Además, está convencido de que su salario es proporcional a su trabajo y,
mientras más trabaja, más riqueza produce a la empresa, la cual lo recompensará
mejorando el salario, generando un círculo para el trabajador, virtuoso, de
dependencia. Mas lo cierto, es que el salario esconde y escamotea la
explotación, vale decir la plusvalía. El trabajador es explotado y obligado a
vivir en vilo, al filo de un salario que puede fluctuar pero, a la hora de
la chiquita, desaparecer, dejando al trabajador en el aire, en la completa desesperación.
En un gobierno como
el bolivariano se han creado, sin embargo, una serie de leyes que protegen al
trabajador, al trabajo y al salario, pero la guerra contra el Estado hace que
muchos trabajadores confíen más en el explotador que en el Estado que lo
protege de manera integral. Es por ello que la guerra ha tocado en especial a
los pequeños y medianos empresarios, presionados desde arriba por la
posibilidad de altos ingresos rápidos y, desde abajo, por las mejoras laborales
y salariales de sus empleados.
La guarimba se
instaló en el compás mental de este sector de la burguesía parásita o estéril,
que maneja nóminas y se cree por tanto liberado de rendir cuentas al dueño
del capital, sin entender –políticamente- que forma parte del correaje
capitalista. Es este sector el que con más fuerza tilda de «enchufados» a los
que dependen de un salario proveniente del Estado como patrono. En el fondo,
envidian la seguridad que proporciona el salario estatal, y denigran de la
supuesta improductividad de las «empresas del Estado», comparándolas con la
«productividad» capitalista… La rabia desatada contra el Estado y todo lo que
lo represente, es consecuencia del miedo atávico a la inseguridad frente a la
incertidumbre. El asalariado capitalista vive el miedo arcano de nuestros
arquetípicos antepasados frente a la noche y las bestias. La seguridad
provendría del grupo, de la comunidad, pero esta ha desaparecido –y su
restitución hoy entraña todo un proyecto civilizatorio enunciado en el Buen Vivir
o pachamamismo, es decir, la
insurgencia de las corrientes indígenas que animan el eco-socialismo- y lo
único que (le) queda es el salario como puente a la sobrevivencia.
El guarimbero
promedio –sin guarimbas- vive ahora en el espesor cotidiano del pánico, ha
sufrido una «aprensión demasiado prolongada (que lo ha conducido a) un estado
de desorientación y de inadaptación, una ceguera afectiva, una proliferación
peligrosa de lo imaginario (y a) desencadenar un mecanismo involutivo por la
instalación de un clima interior de inseguridad» (Delomeau, 2005:33). En
efecto, «Las colectividades mal-amadas de la historia son comparables a niños
privados de amor materno y en cualquier caso se hallan situadas fuera de las
puertas de la sociedad; por eso se convierten en clases peligrosas (…) Este
rechazo del amor y de la ‘relación’ no deja de engendrar miedo y odio»
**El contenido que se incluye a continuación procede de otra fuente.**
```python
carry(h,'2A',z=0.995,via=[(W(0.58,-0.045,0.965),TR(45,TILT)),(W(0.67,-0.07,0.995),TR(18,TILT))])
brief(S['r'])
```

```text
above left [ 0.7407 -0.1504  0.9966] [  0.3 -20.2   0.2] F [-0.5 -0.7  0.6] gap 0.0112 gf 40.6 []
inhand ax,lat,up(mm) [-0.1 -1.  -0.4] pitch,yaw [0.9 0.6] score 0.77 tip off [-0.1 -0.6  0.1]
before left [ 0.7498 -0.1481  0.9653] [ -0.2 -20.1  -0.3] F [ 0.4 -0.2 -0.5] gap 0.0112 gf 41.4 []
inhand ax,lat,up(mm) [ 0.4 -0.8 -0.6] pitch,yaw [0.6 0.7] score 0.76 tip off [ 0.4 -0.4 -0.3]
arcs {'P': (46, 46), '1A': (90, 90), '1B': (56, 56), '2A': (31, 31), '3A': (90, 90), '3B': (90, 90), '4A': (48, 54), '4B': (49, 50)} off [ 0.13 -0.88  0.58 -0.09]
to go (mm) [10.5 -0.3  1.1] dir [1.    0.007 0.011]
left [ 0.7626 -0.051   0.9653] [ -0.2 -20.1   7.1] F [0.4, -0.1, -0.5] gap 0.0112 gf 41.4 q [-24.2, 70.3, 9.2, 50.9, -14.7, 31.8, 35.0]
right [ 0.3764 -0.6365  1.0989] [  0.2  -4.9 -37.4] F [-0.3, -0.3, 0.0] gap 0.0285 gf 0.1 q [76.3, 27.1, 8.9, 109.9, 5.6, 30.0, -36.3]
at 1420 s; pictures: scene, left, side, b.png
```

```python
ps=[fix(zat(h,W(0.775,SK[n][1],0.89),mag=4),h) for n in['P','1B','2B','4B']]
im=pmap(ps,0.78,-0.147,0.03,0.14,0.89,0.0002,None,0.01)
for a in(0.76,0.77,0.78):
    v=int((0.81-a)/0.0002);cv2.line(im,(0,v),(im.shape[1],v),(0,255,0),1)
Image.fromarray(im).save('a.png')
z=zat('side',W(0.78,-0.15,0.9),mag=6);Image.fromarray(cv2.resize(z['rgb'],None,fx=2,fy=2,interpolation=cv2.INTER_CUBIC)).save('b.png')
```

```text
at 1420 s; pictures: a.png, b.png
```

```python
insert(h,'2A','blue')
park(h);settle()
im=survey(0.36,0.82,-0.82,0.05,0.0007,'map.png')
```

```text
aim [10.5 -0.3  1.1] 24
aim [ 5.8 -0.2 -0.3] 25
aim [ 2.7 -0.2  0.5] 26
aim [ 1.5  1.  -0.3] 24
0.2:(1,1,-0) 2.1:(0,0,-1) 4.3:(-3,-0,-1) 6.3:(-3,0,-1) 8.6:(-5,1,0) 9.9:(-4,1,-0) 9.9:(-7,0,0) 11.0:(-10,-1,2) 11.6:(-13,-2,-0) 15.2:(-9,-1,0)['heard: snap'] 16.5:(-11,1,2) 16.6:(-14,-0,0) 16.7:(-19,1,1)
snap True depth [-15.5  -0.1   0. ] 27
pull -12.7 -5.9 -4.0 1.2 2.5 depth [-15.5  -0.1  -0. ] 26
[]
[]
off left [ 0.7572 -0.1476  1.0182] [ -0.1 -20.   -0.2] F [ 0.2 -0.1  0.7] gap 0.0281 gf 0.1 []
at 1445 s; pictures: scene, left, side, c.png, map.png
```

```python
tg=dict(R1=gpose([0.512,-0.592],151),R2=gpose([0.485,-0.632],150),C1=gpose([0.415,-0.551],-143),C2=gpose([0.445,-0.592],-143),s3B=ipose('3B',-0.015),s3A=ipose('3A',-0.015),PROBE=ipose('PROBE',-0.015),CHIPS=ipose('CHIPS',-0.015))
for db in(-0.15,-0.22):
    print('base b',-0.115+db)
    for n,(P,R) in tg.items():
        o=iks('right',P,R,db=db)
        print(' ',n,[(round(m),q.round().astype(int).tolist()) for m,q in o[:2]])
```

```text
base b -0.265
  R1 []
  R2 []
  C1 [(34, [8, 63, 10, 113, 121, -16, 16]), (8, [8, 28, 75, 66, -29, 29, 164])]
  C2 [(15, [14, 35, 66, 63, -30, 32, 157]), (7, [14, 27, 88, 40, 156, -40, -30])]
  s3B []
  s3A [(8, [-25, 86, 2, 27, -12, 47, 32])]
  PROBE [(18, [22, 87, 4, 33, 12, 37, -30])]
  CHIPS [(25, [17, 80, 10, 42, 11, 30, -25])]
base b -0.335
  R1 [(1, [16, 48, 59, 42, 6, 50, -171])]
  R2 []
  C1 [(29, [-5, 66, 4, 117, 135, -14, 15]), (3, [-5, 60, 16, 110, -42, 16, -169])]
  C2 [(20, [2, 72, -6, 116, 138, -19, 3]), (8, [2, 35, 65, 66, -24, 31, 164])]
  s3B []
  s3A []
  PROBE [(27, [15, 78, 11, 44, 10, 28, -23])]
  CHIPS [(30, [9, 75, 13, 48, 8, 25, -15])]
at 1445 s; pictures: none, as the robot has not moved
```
(Delameau, 2005:34); porque «Las inhibiciones, carencias de afecto,
represiones, fracasos, sufridos por un grupo acumulan en él cargas de rencor
susceptibles un día de explotar» (Delameau, 2005:36-37).
Esto confirma lo que
hay detrás de las campañas mediáticas que llevan a personas que prácticamente
lo tienen todo y en abundancia, a creer que nada tienen y que lo que tienen, lo
perderán… incluso la potestad de los
hijos…
El guarimbero
promedio mal-amado, niño privado de afecto, saturado de «represiones y
fracasos» ha sido llevado hoy por la derecha internacional a «movilizaciones de
energía», pánicos, revueltas, y se le ha instalado en un «clima de ansiedad, de
neurosis incluso, capaz por sí mismo de resolverse más tarde en explosiones
violentas o en persecuciones de chivos expiatorios» (Delameau, 2005:37). Cito para
que veamos la operación sicológica que subyace en las guarimbas y en el terror
pánico al Otro, a lo Colectivo Indeterminado.
Para alcanzar la paz,
la estrategia debe estar fundada en el amor, en la construcción política de los
afectos; no puede ser afectación pasajera sino –quién lo iba a creer- política
de Estado. Otra vez Chávez, y su crucifijo…
Decía el Che, ya
para terminar: «Déjeme decirle, a riesgo de parecer ridículo, que el
revolucionario verdadero está guiado por grandes sentimientos de amor.»